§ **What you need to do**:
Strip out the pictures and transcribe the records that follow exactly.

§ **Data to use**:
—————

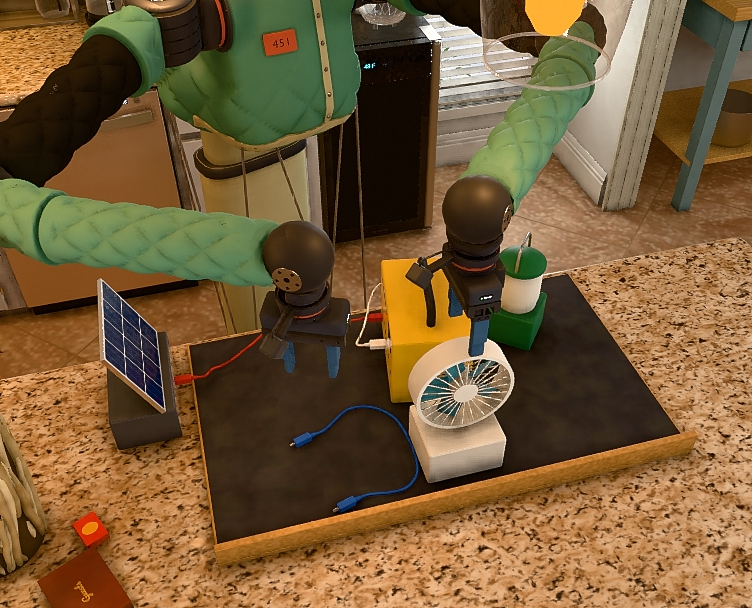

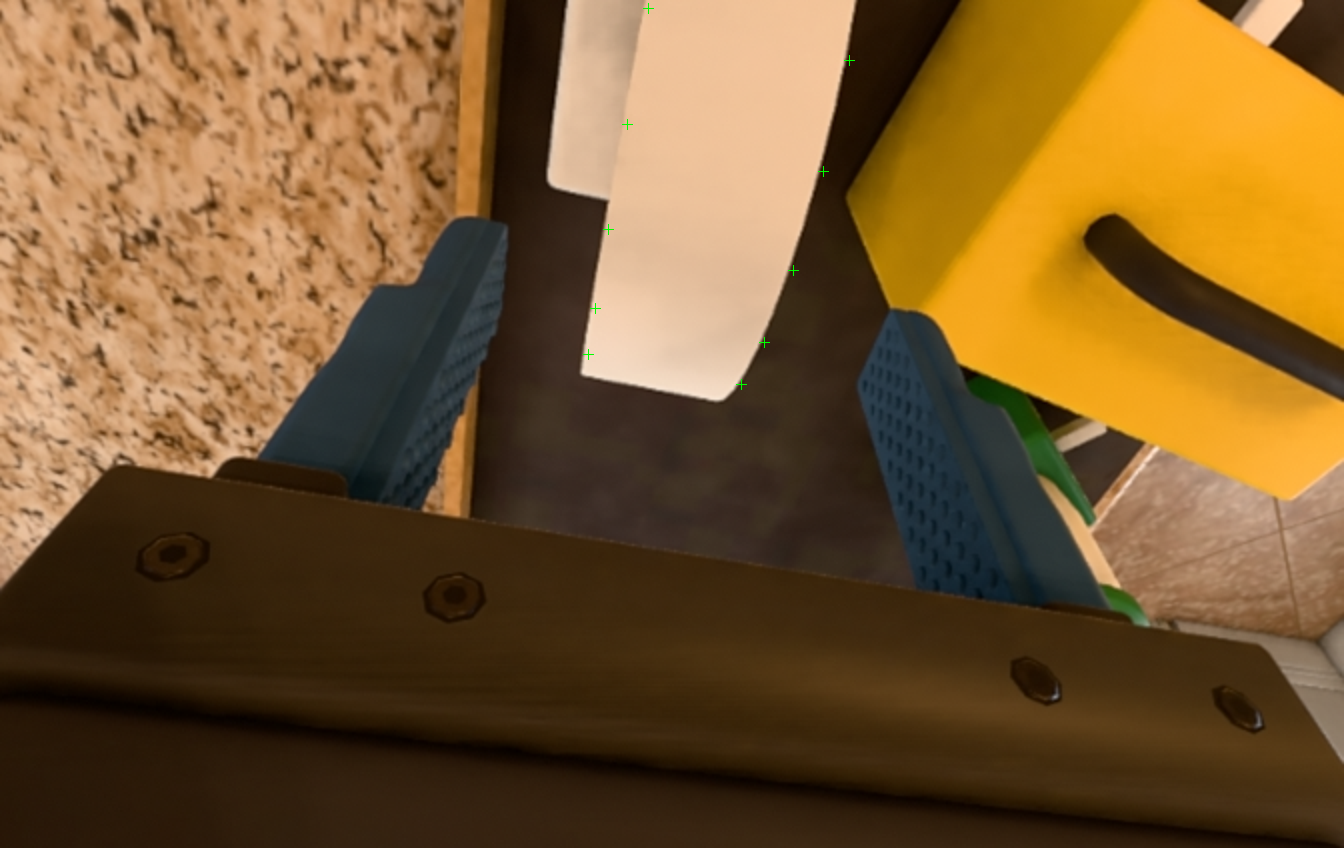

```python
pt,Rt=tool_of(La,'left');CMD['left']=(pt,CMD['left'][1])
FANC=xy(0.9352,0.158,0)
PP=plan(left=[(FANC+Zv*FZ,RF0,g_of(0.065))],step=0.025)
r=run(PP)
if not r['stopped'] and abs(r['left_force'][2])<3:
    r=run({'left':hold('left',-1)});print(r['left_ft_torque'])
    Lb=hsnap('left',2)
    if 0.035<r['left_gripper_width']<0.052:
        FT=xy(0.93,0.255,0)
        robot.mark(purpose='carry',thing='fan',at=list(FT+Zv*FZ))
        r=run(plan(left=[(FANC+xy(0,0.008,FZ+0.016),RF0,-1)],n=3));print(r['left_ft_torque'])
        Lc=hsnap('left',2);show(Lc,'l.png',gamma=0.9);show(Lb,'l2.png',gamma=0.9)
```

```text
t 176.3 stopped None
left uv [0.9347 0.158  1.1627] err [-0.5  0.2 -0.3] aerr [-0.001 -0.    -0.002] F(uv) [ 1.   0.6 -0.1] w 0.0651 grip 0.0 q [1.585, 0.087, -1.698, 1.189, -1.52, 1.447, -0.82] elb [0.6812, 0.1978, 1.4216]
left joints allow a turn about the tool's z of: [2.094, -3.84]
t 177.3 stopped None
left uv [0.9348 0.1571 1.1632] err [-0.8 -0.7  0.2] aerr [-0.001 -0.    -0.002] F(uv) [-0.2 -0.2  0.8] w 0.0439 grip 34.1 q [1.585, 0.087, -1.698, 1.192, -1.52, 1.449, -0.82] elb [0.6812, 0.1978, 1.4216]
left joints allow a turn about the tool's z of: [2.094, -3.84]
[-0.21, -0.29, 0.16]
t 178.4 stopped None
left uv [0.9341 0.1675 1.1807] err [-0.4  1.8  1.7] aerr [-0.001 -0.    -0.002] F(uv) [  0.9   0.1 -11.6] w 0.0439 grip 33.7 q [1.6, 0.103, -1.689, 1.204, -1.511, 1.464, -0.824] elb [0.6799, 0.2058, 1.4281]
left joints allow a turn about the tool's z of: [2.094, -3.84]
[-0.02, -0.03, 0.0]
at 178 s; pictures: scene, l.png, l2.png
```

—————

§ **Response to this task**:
```python
pt,Rt=tool_of(La,'left');CMD['left']=(pt,CMD['left'][1])
FANC=xy(0.9352,0.158,0)
PP=plan(left=[(FANC+Zv*FZ,RF0,g_of(0.065))],step=0.025)
r=run(PP)
if not r['stopped'] and abs(r['left_force'][2])<3:
    r=run({'left':hold('left',-1)});print(r['left_ft_torque'])
    Lb=hsnap('left',2)
    if 0.035<r['left_gripper_width']<0.052:
        FT=xy(0.93,0.255,0)
        robot.mark(purpose='carry',thing='fan',at=list(FT+Zv*FZ))
        r=run(plan(left=[(FANC+xy(0,0.008,FZ+0.016),RF0,-1)],n=3));print(r['left_ft_torque'])
        Lc=hsnap('left',2);show(Lc,'l.png',gamma=0.9);show(Lb,'l2.png',gamma=0.9)
```

```text
t 176.3 stopped None
left uv [0.9347 0.158  1.1627] err [-0.5  0.2 -0.3] aerr [-0.001 -0.    -0.002] F(uv) [ 1.   0.6 -0.1] w 0.0651 grip 0.0 q [1.585, 0.087, -1.698, 1.189, -1.52, 1.447, -0.82] elb [0.6812, 0.1978, 1.4216]
left joints allow a turn about the tool's z of: [2.094, -3.84]
t 177.3 stopped None
left uv [0.9348 0.1571 1.1632] err [-0.8 -0.7  0.2] aerr [-0.001 -0.    -0.002] F(uv) [-0.2 -0.2  0.8] w 0.0439 grip 34.1 q [1.585, 0.087, -1.698, 1.192, -1.52, 1.449, -0.82] elb [0.6812, 0.1978, 1.4216]
left joints allow a turn about the tool's z of: [2.094, -3.84]
[-0.21, -0.29, 0.16]
t 178.4 stopped None
left uv [0.9341 0.1675 1.1807] err [-0.4  1.8  1.7] aerr [-0.001 -0.    -0.002] F(uv) [  0.9   0.1 -11.6] w 0.0439 grip 33.7 q [1.6, 0.103, -1.689, 1.204, -1.511, 1.464, -0.824] elb [0.6799, 0.2058, 1.4281]
left joints allow a turn about the tool's z of: [2.094, -3.84]
[-0.02, -0.03, 0.0]
at 178 s; pictures: scene, l.png, l2.png
```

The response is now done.